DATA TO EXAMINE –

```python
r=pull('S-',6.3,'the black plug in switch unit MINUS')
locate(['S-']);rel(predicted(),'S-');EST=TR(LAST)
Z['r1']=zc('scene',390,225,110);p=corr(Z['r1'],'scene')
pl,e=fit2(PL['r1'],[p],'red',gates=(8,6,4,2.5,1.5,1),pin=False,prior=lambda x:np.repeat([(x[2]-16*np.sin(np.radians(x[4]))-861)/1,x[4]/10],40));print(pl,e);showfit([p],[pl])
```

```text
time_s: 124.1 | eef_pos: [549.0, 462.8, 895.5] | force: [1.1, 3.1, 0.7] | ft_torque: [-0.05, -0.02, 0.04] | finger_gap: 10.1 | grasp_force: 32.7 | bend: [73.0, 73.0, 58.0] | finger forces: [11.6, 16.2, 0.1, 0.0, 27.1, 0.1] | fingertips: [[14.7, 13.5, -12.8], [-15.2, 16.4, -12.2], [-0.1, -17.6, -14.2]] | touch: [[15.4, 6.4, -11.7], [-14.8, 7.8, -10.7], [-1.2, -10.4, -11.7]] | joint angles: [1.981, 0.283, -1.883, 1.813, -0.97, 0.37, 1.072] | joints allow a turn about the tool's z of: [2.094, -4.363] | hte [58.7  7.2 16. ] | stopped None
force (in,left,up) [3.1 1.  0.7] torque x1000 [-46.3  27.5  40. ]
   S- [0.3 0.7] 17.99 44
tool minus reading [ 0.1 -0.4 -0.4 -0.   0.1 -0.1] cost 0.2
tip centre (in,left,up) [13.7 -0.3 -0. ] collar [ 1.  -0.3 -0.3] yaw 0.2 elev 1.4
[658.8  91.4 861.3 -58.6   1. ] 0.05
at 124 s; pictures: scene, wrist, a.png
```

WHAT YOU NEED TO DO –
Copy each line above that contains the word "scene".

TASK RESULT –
Z['r1']=zc('scene',390,225,110);p=corr(Z['r1'],'scene')
at 124 s; pictures: scene, wrist, a.png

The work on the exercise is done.